Cette réalité virtuelle fait son apparition au niveau global et élargit le spectre de l’art. Champ d’action qui ouvre de la peinture et la sculpture vers la photographie et le cinéma, est-ce un mélange hybride de tout cela en même temps ou quelque chose d’autre ? Cela démontre en tout cas l’audace de cette fondation qui éclectiquement oscille entre les arts innovants et traditionnels avec la seule ligne de conduite ; l’exceptionnel. Cela a été une découverte et une très belle rencontre humaine et artistique qui m’a permis d’échanger dans un regard tourné vers le futur, ma philosophie qui lie la peinture, la performance et la technologie.

Je prévois de retourner en Chine à diverses occasions et entre autre pour une résidence de travail l’été prochain afin de m’immerger plus encore dans la culture de ce pays et y faire de belles découvertes tout en enrichissant les contacts développés sur place, grâce à toute l’équipe qui m’encadre en vue de la traduction de mon livre en Chinois et pour y préparer une grande exposition en Chine.

« La Apparizione »

During my stay in Beijing, I was given the opportunity to visit the Faurschou Foundation in the famous 798 Art Zone. The Director, whose exceptional charisma and extraordinary sensitivity touched me a lot, personally welcomed me and presented a major virtual reality work of art. « La Apparazione » created by Christian Lemmerz (2017) (with the collaboration of Khora Contemporary, a VR company which worked with artists during the last Venice Biennale).

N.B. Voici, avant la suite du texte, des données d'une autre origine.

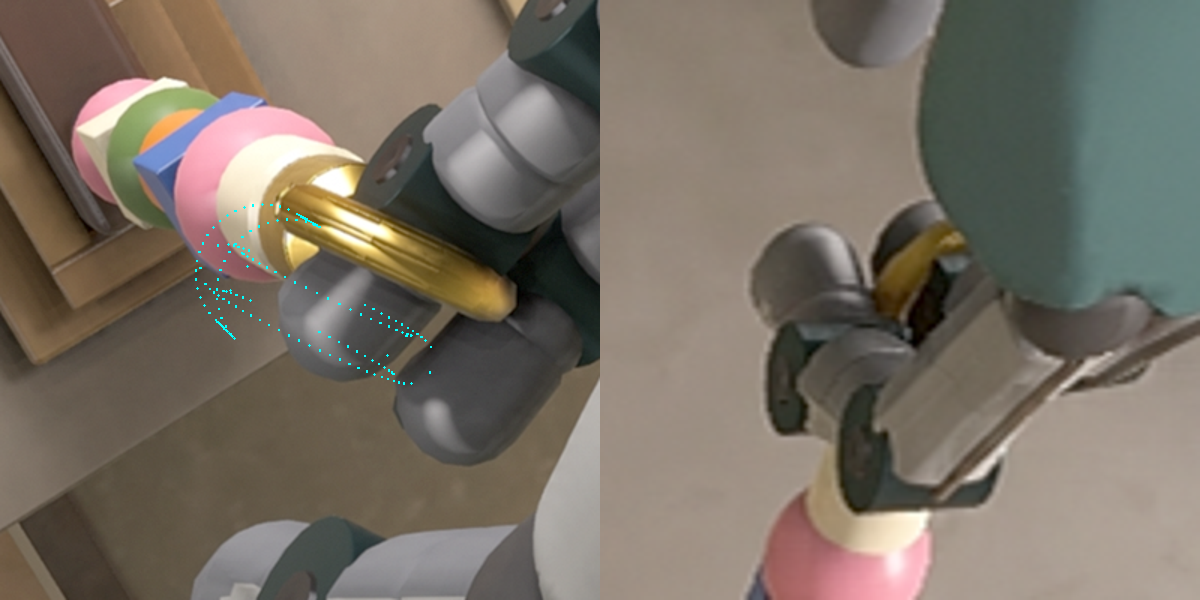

Once the VR headset on the head, we dive into an innovative space. Close to you, you see the crucified, a tortured body made of gold, untied from his cross and floating in the night, just a little above your head. His wounds reveal the flesh and blood behind the shine of his metal skin. You have before you a fusion between the suffering of a savior and a bodybuilder. In a space, between pathos and irony, between false and truth, between the silver surfer and Jesus Christ, we witness his body’s death, and we live this moment.

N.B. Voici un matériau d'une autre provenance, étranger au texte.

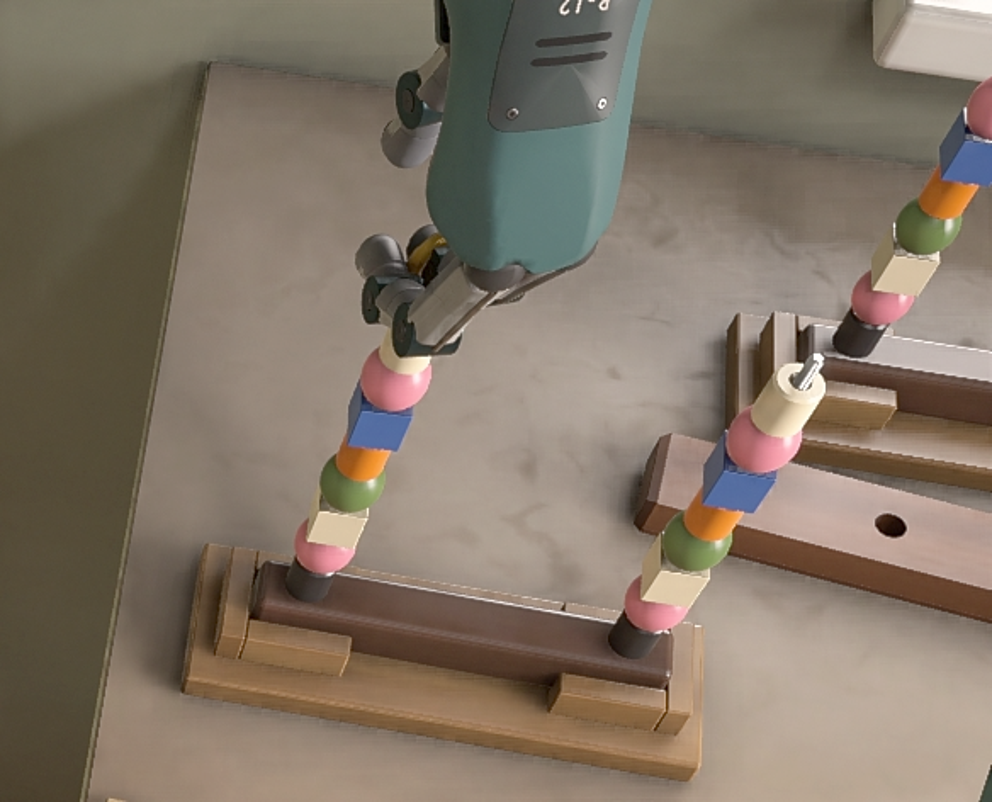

Rains of golden shooting stars or falling meteors spurt out from his hands, like blood, a tragic and beautiful moment at the same time, nerve-wracking and magic, tormented and luminous. An experience to live, which reveals the invisible and unavoidable presence of death which watches you and remain in your subconscious, this moment from life to death which crushes us and that we attempt to erase from our daily life. Christian Lemmerz revisits a major theme of the history of art, a back and forth that oscillates between life and death but also between bodies and clones, fragility, real emotions and dehumanization of the hypertrophy of mankind artificially developed to become a standard of beauty. But where does our society is heading to, if artists don’t think about this, reality or fiction?

VR appears everywhere and broadens the spectrum of art. It leads painting and sculpture towards photography and cinema, is it a hybrid mix of all this at the same time or something else? In any case, this foundation demonstrates the audacity to oscillate between innovative and traditional arts with only one guideline; the exceptional. It was a great experience, a very beautiful human and artistic meeting which let me have a glimpse of the future, my philosophy of painting, performance, and technology.

I am planning to return to China and currently organizing to work there next summer. I would like to immerse myself and discover more about Chinese culture while nurturing my relations developed in this country. Thanks to the entire team which helps me for the translation of my book in Chinese, an exhibition in China is being prepared.